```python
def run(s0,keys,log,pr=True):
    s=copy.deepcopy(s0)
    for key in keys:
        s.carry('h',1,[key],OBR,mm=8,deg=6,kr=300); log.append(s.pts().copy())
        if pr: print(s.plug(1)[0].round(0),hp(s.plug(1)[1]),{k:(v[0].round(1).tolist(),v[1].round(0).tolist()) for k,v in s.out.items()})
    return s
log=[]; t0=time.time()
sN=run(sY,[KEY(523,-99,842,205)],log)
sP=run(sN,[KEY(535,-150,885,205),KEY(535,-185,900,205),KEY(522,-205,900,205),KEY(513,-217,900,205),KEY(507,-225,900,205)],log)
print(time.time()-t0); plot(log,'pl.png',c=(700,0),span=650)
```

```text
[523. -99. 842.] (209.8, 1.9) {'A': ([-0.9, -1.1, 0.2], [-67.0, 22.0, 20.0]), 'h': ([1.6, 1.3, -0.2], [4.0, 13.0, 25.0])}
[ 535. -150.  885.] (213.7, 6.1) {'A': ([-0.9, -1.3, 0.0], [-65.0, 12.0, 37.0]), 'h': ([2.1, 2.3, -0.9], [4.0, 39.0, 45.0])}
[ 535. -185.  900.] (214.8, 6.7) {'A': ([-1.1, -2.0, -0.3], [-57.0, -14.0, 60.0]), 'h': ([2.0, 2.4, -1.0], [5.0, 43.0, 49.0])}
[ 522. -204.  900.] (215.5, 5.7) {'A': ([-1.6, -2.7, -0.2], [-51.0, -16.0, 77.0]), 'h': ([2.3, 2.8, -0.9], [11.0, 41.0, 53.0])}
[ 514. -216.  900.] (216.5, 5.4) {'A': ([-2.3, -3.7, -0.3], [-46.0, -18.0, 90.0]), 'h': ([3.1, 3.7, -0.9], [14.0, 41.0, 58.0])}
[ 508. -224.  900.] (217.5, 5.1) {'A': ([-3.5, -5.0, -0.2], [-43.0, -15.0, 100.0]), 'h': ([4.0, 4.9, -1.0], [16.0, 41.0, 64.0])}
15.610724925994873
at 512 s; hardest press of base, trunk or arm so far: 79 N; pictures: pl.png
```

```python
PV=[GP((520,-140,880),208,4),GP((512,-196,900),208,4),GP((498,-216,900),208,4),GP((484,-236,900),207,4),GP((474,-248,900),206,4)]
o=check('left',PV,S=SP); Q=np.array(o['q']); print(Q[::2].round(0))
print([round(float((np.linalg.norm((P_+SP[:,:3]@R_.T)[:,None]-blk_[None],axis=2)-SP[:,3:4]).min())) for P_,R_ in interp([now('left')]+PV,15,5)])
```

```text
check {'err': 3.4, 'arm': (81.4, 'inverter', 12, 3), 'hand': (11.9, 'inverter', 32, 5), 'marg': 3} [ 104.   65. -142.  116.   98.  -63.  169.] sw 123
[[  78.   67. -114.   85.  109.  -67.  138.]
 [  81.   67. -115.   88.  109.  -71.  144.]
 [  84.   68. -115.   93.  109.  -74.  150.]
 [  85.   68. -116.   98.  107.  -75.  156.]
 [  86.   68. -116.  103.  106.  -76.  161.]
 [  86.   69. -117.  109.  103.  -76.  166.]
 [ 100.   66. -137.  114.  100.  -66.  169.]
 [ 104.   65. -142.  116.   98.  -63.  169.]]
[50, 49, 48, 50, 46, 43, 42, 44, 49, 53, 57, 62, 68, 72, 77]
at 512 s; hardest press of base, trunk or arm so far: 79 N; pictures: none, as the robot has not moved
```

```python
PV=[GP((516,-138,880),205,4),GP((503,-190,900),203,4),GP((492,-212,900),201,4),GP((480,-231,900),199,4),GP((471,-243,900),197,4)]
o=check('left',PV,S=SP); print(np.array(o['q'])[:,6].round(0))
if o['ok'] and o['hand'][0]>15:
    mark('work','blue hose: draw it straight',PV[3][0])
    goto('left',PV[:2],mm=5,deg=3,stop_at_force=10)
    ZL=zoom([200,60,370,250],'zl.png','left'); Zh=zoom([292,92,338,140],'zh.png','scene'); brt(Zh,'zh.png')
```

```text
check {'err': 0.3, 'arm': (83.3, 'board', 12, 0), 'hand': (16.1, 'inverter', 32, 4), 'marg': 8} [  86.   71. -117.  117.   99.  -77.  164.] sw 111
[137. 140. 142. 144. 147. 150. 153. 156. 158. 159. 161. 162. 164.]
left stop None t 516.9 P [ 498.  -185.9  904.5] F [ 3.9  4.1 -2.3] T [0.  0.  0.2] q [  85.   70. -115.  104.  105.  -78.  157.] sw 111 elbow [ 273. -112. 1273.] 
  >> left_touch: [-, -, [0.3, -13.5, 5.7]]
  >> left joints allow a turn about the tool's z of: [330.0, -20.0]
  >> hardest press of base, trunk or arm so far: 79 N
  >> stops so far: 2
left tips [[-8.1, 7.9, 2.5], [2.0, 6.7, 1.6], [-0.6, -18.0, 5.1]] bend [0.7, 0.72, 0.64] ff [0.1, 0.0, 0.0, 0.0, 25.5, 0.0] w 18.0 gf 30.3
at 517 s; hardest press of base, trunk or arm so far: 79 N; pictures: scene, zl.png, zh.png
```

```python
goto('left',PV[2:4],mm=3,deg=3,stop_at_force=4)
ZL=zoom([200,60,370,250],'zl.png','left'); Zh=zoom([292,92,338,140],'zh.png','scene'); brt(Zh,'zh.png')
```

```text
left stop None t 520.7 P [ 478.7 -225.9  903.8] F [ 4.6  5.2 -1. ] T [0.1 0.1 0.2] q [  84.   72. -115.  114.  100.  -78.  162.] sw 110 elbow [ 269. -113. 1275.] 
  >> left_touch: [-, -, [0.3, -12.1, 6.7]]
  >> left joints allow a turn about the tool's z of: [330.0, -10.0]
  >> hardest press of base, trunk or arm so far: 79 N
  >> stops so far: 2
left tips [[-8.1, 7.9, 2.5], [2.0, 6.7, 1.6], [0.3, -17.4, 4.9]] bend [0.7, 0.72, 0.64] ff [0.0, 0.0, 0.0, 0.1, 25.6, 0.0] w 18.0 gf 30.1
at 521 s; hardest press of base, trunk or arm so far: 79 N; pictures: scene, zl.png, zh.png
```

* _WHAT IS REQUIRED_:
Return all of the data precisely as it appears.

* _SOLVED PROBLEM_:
```python
def run(s0,keys,log,pr=True):
    s=copy.deepcopy(s0)
    for key in keys:
        s.carry('h',1,[key],OBR,mm=8,deg=6,kr=300); log.append(s.pts().copy())
        if pr: print(s.plug(1)[0].round(0),hp(s.plug(1)[1]),{k:(v[0].round(1).tolist(),v[1].round(0).tolist()) for k,v in s.out.items()})
    return s
log=[]; t0=time.time()
sN=run(sY,[KEY(523,-99,842,205)],log)
sP=run(sN,[KEY(535,-150,885,205),KEY(535,-185,900,205),KEY(522,-205,900,205),KEY(513,-217,900,205),KEY(507,-225,900,205)],log)
print(time.time()-t0); plot(log,'pl.png',c=(700,0),span=650)
```

```text
[523. -99. 842.] (209.8, 1.9) {'A': ([-0.9, -1.1, 0.2], [-67.0, 22.0, 20.0]), 'h': ([1.6, 1.3, -0.2], [4.0, 13.0, 25.0])}
[ 535. -150.  885.] (213.7, 6.1) {'A': ([-0.9, -1.3, 0.0], [-65.0, 12.0, 37.0]), 'h': ([2.1, 2.3, -0.9], [4.0, 39.0, 45.0])}
[ 535. -185.  900.] (214.8, 6.7) {'A': ([-1.1, -2.0, -0.3], [-57.0, -14.0, 60.0]), 'h': ([2.0, 2.4, -1.0], [5.0, 43.0, 49.0])}
[ 522. -204.  900.] (215.5, 5.7) {'A': ([-1.6, -2.7, -0.2], [-51.0, -16.0, 77.0]), 'h': ([2.3, 2.8, -0.9], [11.0, 41.0, 53.0])}
[ 514. -216.  900.] (216.5, 5.4) {'A': ([-2.3, -3.7, -0.3], [-46.0, -18.0, 90.0]), 'h': ([3.1, 3.7, -0.9], [14.0, 41.0, 58.0])}
[ 508. -224.  900.] (217.5, 5.1) {'A': ([-3.5, -5.0, -0.2], [-43.0, -15.0, 100.0]), 'h': ([4.0, 4.9, -1.0], [16.0, 41.0, 64.0])}
15.610724925994873
at 512 s; hardest press of base, trunk or arm so far: 79 N; pictures: pl.png
```

```python
PV=[GP((520,-140,880),208,4),GP((512,-196,900),208,4),GP((498,-216,900),208,4),GP((484,-236,900),207,4),GP((474,-248,900),206,4)]
o=check('left',PV,S=SP); Q=np.array(o['q']); print(Q[::2].round(0))
print([round(float((np.linalg.norm((P_+SP[:,:3]@R_.T)[:,None]-blk_[None],axis=2)-SP[:,3:4]).min())) for P_,R_ in interp([now('left')]+PV,15,5)])
```

```text
check {'err': 3.4, 'arm': (81.4, 'inverter', 12, 3), 'hand': (11.9, 'inverter', 32, 5), 'marg': 3} [ 104.   65. -142.  116.   98.  -63.  169.] sw 123
[[  78.   67. -114.   85.  109.  -67.  138.]
 [  81.   67. -115.   88.  109.  -71.  144.]
 [  84.   68. -115.   93.  109.  -74.  150.]
 [  85.   68. -116.   98.  107.  -75.  156.]
 [  86.   68. -116.  103.  106.  -76.  161.]
 [  86.   69. -117.  109.  103.  -76.  166.]
 [ 100.   66. -137.  114.  100.  -66.  169.]
 [ 104.   65. -142.  116.   98.  -63.  169.]]
[50, 49, 48, 50, 46, 43, 42, 44, 49, 53, 57, 62, 68, 72, 77]
at 512 s; hardest press of base, trunk or arm so far: 79 N; pictures: none, as the robot has not moved
```

```python
PV=[GP((516,-138,880),205,4),GP((503,-190,900),203,4),GP((492,-212,900),201,4),GP((480,-231,900),199,4),GP((471,-243,900),197,4)]
o=check('left',PV,S=SP); print(np.array(o['q'])[:,6].round(0))
if o['ok'] and o['hand'][0]>15:
    mark('work','blue hose: draw it straight',PV[3][0])
    goto('left',PV[:2],mm=5,deg=3,stop_at_force=10)
    ZL=zoom([200,60,370,250],'zl.png','left'); Zh=zoom([292,92,338,140],'zh.png','scene'); brt(Zh,'zh.png')
```

```text
check {'err': 0.3, 'arm': (83.3, 'board', 12, 0), 'hand': (16.1, 'inverter', 32, 4), 'marg': 8} [  86.   71. -117.  117.   99.  -77.  164.] sw 111
[137. 140. 142. 144. 147. 150. 153. 156. 158. 159. 161. 162. 164.]
left stop None t 516.9 P [ 498.  -185.9  904.5] F [ 3.9  4.1 -2.3] T [0.  0.  0.2] q [  85.   70. -115.  104.  105.  -78.  157.] sw 111 elbow [ 273. -112. 1273.] 
  >> left_touch: [-, -, [0.3, -13.5, 5.7]]
  >> left joints allow a turn about the tool's z of: [330.0, -20.0]
  >> hardest press of base, trunk or arm so far: 79 N
  >> stops so far: 2
left tips [[-8.1, 7.9, 2.5], [2.0, 6.7, 1.6], [-0.6, -18.0, 5.1]] bend [0.7, 0.72, 0.64] ff [0.1, 0.0, 0.0, 0.0, 25.5, 0.0] w 18.0 gf 30.3
at 517 s; hardest press of base, trunk or arm so far: 79 N; pictures: scene, zl.png, zh.png
```

```python
goto('left',PV[2:4],mm=3,deg=3,stop_at_force=4)
ZL=zoom([200,60,370,250],'zl.png','left'); Zh=zoom([292,92,338,140],'zh.png','scene'); brt(Zh,'zh.png')
```

```text
left stop None t 520.7 P [ 478.7 -225.9  903.8] F [ 4.6  5.2 -1. ] T [0.1 0.1 0.2] q [  84.   72. -115.  114.  100.  -78.  162.] sw 110 elbow [ 269. -113. 1275.] 
  >> left_touch: [-, -, [0.3, -12.1, 6.7]]
  >> left joints allow a turn about the tool's z of: [330.0, -10.0]
  >> hardest press of base, trunk or arm so far: 79 N
  >> stops so far: 2
left tips [[-8.1, 7.9, 2.5], [2.0, 6.7, 1.6], [0.3, -17.4, 4.9]] bend [0.7, 0.72, 0.64] ff [0.0, 0.0, 0.0, 0.1, 25.6, 0.0] w 18.0 gf 30.1
at 521 s; hardest press of base, trunk or arm so far: 79 N; pictures: scene, zl.png, zh.png
```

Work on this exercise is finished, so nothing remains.